Expected bounds of a continuous bi-variate distribution

[transmini]

Homework Statement

[/B]
$-1\leq\alpha\leq 1$

$f(y_1,y_2)=[1-\alpha\{(1-2e^{-y_1})(1-2e^{-y_2})\}]e^{-y_1-y_2}, 0\leq y_1, 0\leq y_2$
and $0$ otherwise.

Find $V(Y_1-Y_2)$. Within what limits would you expect $Y_1-Y_2$ to fall?

Homework Equations

N/A

The Attempt at a Solution

[/B]
I understand how to go about getting the variance of this distribution. That's not a problem. What I don't understand is finding the expected limits of $Y_1-Y_2$. The book has the solution as $\mu_{Y_1-Y_2} \pm 2*\sigma_{Y_1-Y_2}$. I can't find anything about this in my book with what's been covered thus far in this course or the last course. 2 standard deviations just seems rather arbitrary in this case. Is there a reasoning for 2 standard deviations? Possibly because the marginal distribution functions are exponential distributions, or because there's some convention to use 2 instead of say 1 or 3?

Note: This may actually be covered in the future weeks, as this book likes to use material from future sections in questions of previous sections. For example, in this question, the solutions in the back use the covariance to find the variance of $Y_1-Y_2$, whereas covariance isn't introduced until the next section.

 

[Ray Vickson]

Homework Statement

[/B]
$-1\leq\alpha\leq 1$

$f(y_1,y_2)=[1-\alpha\{(1-2e^{-y_1})(1-2e^{-y_2})\}]e^{-y_1-y_2}, 0\leq y_1, 0\leq y_2$
and $0$ otherwise.

Find $V(Y_1-Y_2)$. Within what limits would you expect $Y_1-Y_2$ to fall?

Homework Equations

N/A

The Attempt at a Solution

[/B]
I understand how to go about getting the variance of this distribution. That's not a problem. What I don't understand is finding the expected limits of $Y_1-Y_2$. The book has the solution as $\mu_{Y_1-Y_2} \pm 2*\sigma_{Y_1-Y_2}$. I can't find anything about this in my book with what's been covered thus far in this course or the last course. 2 standard deviations just seems rather arbitrary in this case. Is there a reasoning for 2 standard deviations? Possibly because the marginal distribution functions are exponential distributions, or because there's some convention to use 2 instead of say 1 or 3?

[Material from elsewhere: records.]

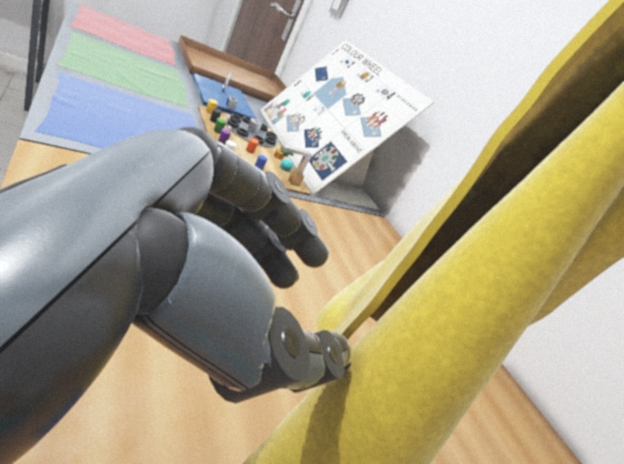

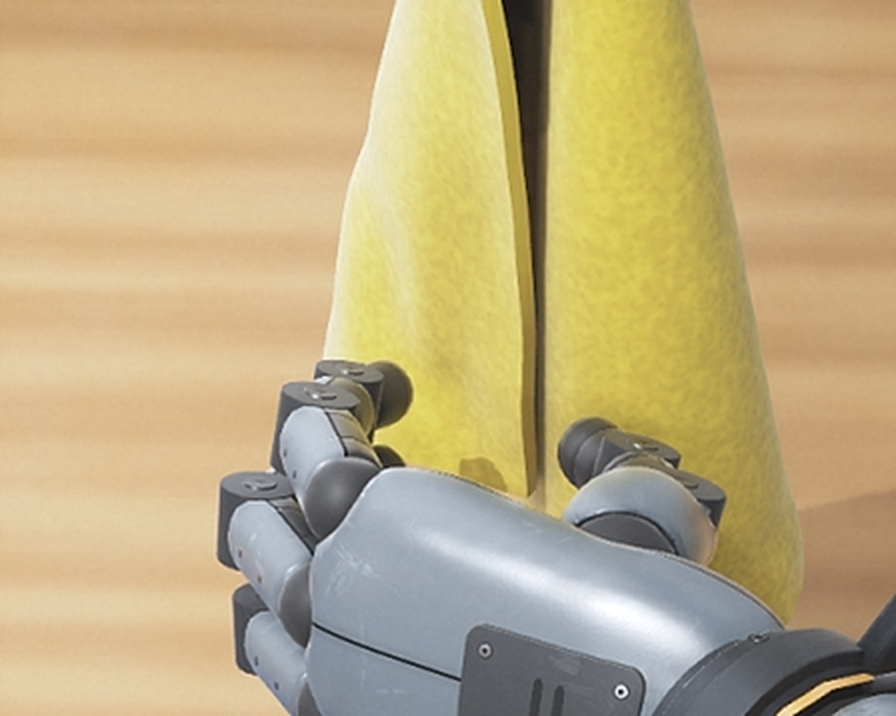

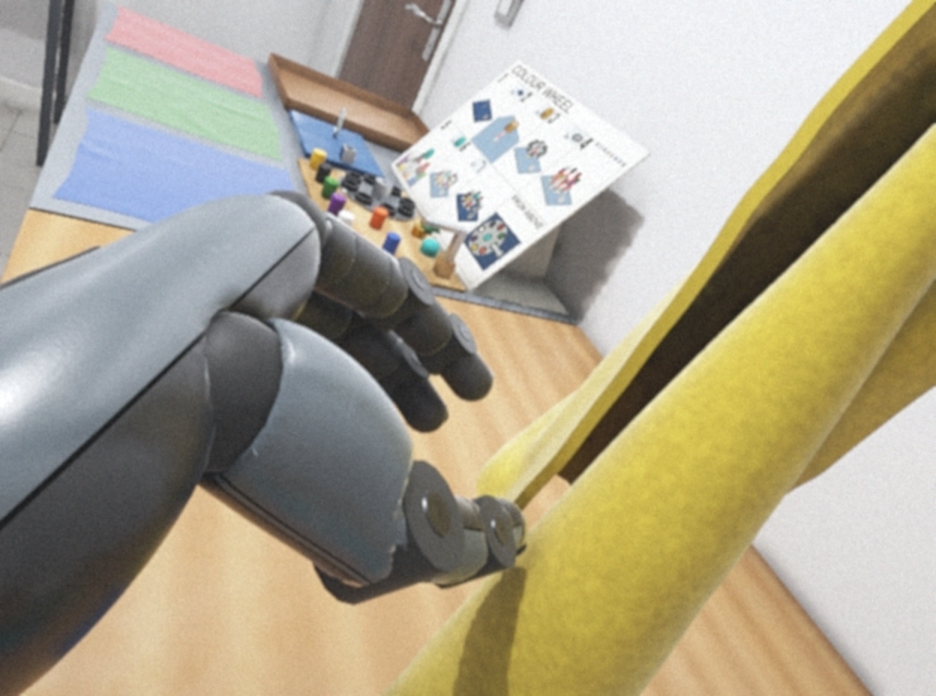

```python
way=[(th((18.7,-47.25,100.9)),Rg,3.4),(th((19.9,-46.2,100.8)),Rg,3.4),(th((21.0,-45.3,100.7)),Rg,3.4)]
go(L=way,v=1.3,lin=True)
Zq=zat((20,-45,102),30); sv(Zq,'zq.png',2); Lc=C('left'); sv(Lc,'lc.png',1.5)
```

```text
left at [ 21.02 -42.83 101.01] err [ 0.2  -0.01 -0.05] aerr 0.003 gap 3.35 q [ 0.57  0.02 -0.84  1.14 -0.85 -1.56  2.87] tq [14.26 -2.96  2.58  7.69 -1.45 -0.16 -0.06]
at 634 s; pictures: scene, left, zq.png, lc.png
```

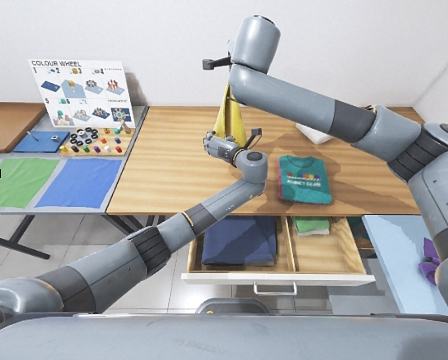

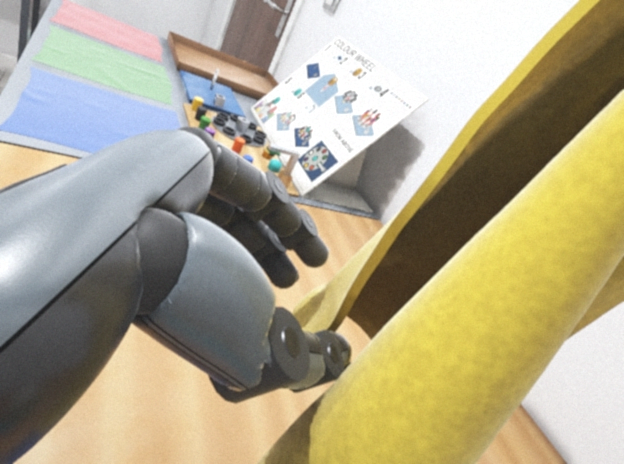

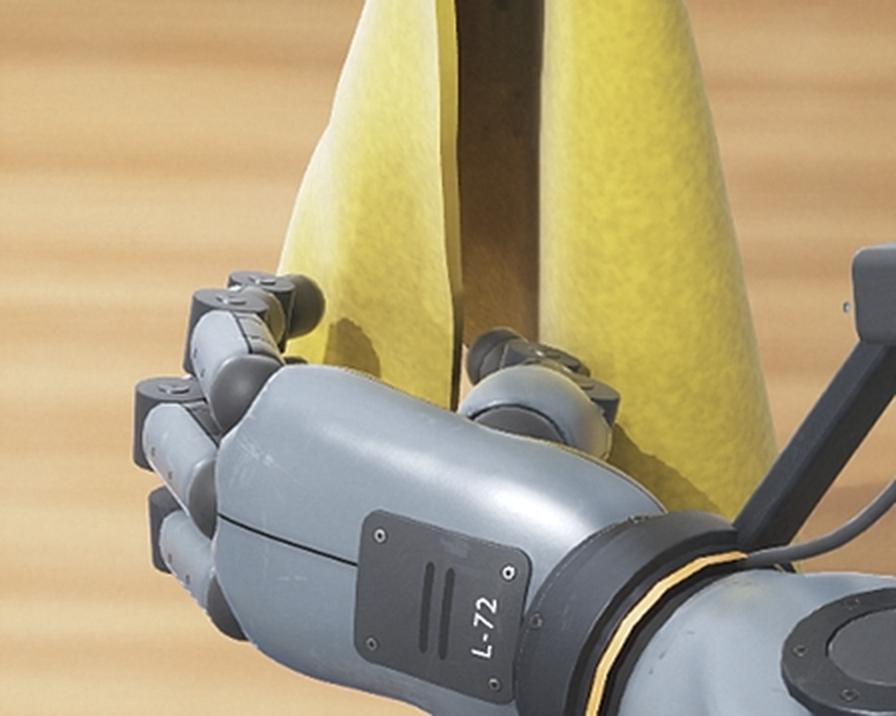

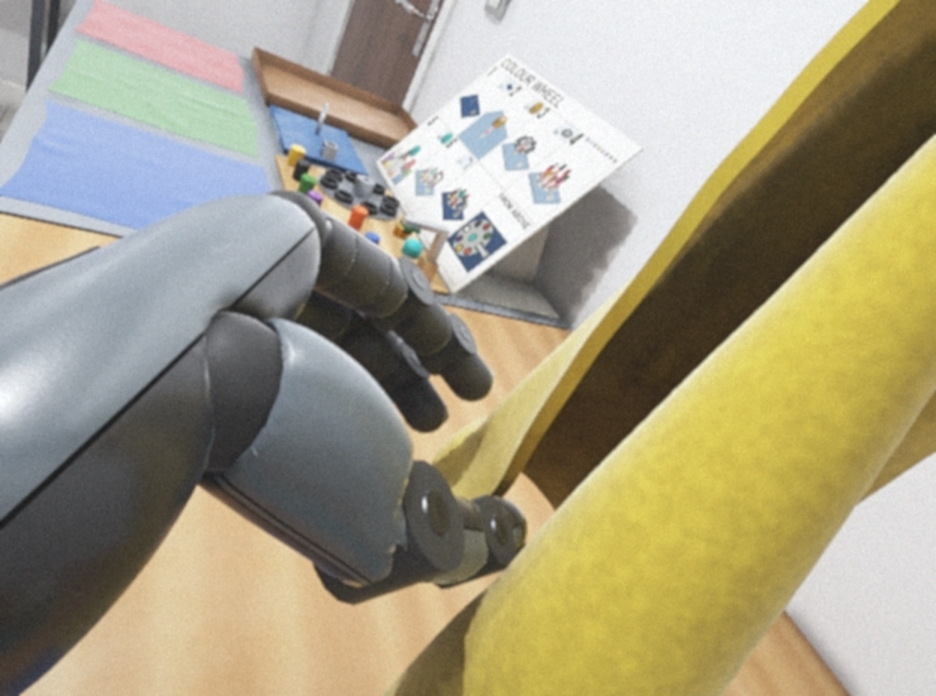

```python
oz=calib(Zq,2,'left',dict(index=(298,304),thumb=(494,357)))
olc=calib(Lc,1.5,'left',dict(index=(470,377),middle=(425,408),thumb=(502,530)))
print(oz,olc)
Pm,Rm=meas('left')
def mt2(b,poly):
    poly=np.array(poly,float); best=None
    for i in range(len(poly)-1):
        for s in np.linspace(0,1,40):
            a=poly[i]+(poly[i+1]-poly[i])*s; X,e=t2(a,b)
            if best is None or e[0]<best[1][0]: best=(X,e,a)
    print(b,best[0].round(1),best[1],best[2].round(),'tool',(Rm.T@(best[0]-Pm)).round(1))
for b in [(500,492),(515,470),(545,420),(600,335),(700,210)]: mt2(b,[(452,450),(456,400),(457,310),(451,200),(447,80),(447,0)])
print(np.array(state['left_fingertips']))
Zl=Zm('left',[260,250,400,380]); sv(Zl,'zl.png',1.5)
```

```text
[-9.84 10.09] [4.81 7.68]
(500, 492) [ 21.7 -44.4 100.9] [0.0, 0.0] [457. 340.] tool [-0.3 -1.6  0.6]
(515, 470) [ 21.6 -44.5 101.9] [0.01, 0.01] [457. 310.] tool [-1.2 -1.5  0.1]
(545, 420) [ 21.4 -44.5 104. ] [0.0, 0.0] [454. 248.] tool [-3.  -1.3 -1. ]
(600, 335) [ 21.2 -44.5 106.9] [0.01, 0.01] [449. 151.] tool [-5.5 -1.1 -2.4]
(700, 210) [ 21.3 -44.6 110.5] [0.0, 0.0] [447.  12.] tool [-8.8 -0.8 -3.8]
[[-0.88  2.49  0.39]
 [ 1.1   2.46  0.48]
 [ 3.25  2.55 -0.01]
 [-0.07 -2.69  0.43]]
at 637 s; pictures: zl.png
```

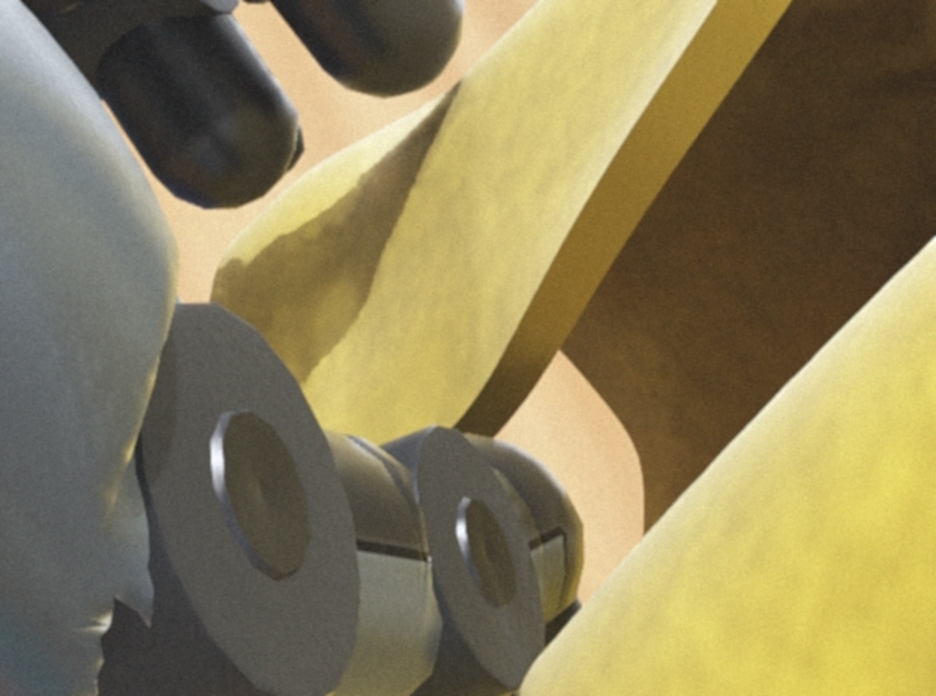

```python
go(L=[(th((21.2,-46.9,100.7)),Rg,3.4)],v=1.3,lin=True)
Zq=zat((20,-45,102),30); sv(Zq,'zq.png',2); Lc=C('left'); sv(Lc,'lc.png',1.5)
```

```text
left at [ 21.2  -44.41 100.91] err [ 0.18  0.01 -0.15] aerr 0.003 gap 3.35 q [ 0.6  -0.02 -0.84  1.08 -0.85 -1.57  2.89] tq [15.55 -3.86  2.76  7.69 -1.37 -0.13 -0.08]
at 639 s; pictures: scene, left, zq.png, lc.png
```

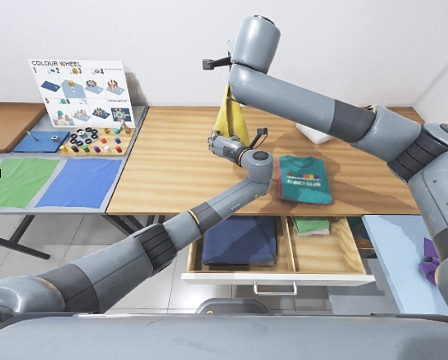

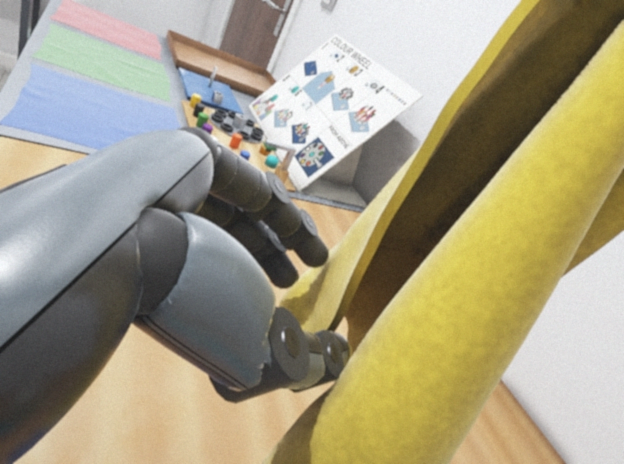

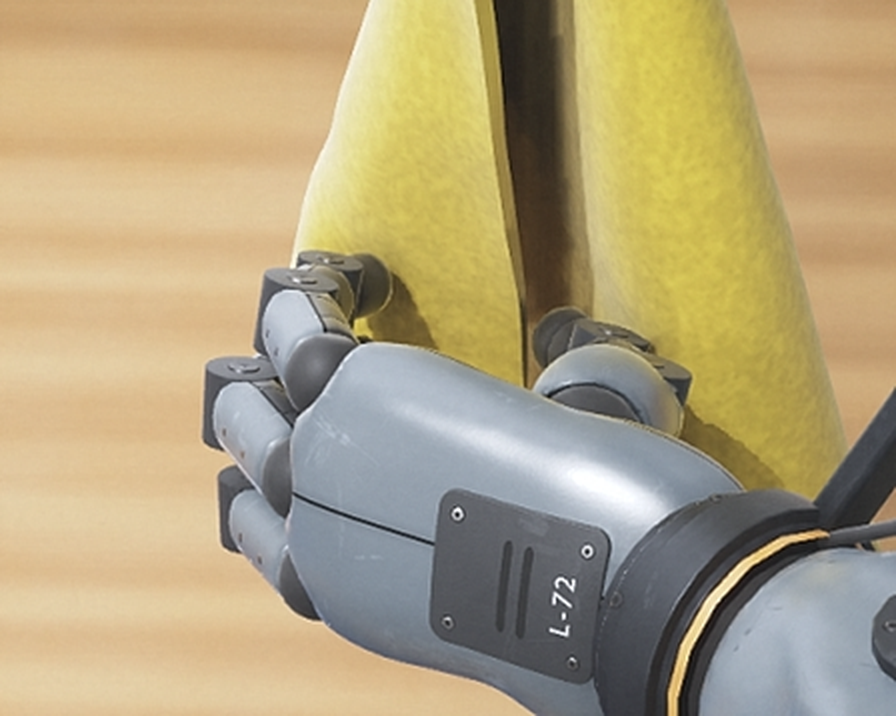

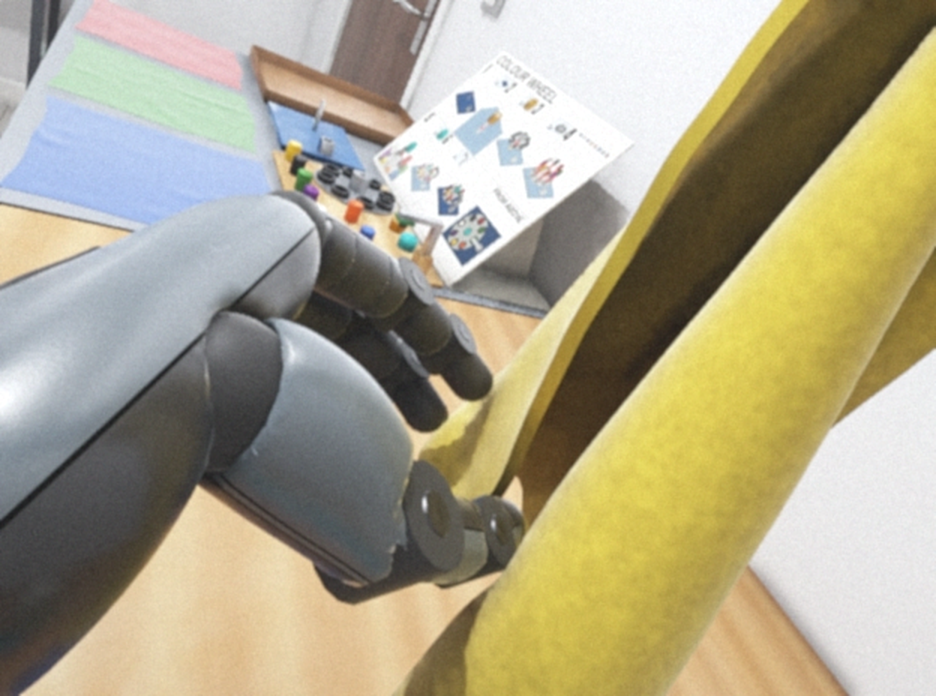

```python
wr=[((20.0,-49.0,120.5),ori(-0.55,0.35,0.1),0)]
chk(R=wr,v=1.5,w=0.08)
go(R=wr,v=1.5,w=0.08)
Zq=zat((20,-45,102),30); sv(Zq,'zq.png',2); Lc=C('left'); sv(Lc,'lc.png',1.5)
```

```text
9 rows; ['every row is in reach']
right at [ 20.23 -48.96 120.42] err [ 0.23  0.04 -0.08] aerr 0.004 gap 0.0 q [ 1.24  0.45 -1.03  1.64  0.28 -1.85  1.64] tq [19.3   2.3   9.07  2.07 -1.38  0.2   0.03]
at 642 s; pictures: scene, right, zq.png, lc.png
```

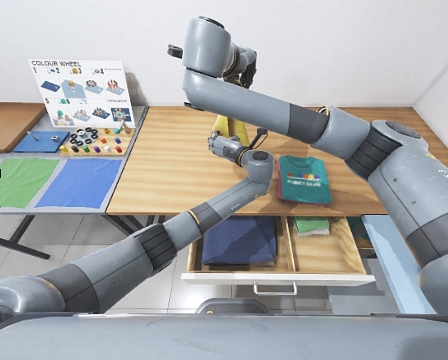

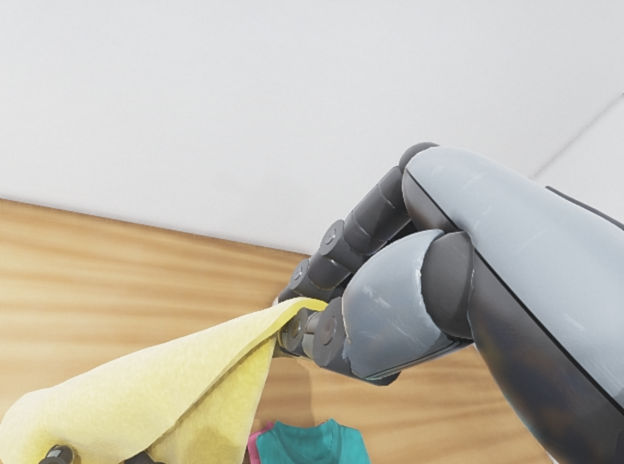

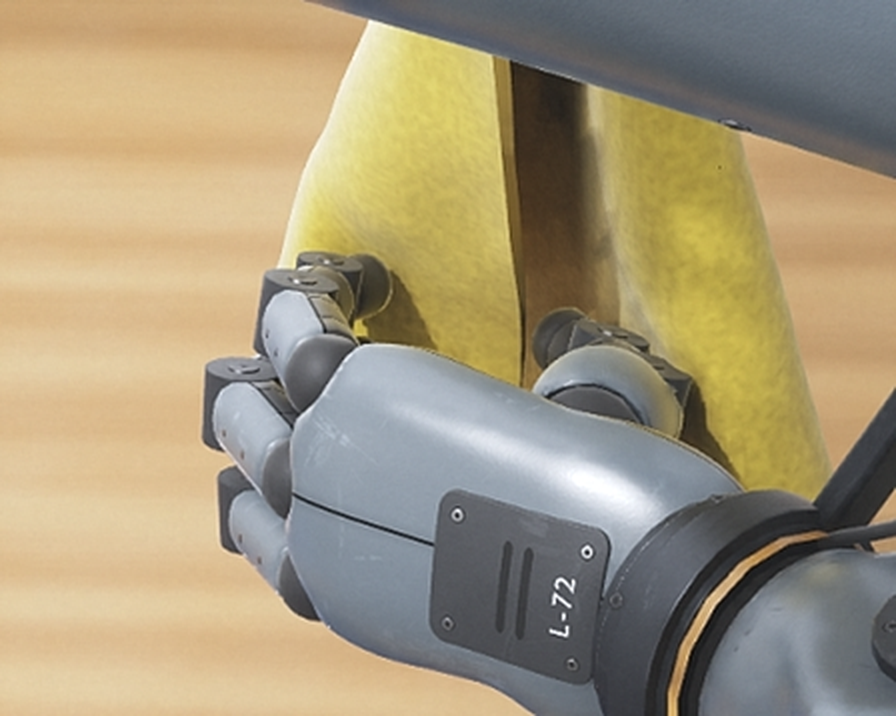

Note: This may actually be covered in the future weeks, as this book likes to use material from future sections in questions of previous sections. For example, in this question, the solutions in the back use the covariance to find the variance of $Y_1-Y_2$, whereas covariance isn't introduced until the next section.

Is this question copied exactly as it was given to you? The problem is that the notion of "expected limits" is not a standard statistical concept. It may be that the word "expected" is being used in this case in its ordinary, everyday meaning, rather than in its technical statistical/probabilistic sense. If so, the whole thing is too vague to be of much use. If it wants you to find an interval $(a,b)$ such that $P(a < Y_1 - Y_2 < b) \geq p_0$ for some specified numerical value $p_0$, it should just say that.

 

[transmini]

Is this question copied exactly as it was given to you? The problem is that the notion of "expected limits" is not a standard statistical concept. It may be that the word "expected" is being used in this case in its ordinary, everyday meaning, rather than in its technical statistical/probabilistic sense. If so, the whole thing is too vague to be of much use. If it wants you to find an interval $(a,b)$ such that $P(a < Y_1 - Y_2 < b) \geq p_0$ for some specified numerical value $p_0$, it should just say that.

Yeah, this is exactly as it was given, word for word. There are 2 or 3 parts before this, but they were all problems of the "find this expected value" or "find this variance" type. So they shouldn't be relevant. In my own opinion, I don't think this text is all that great because they frequently require future material or give vague questions like this.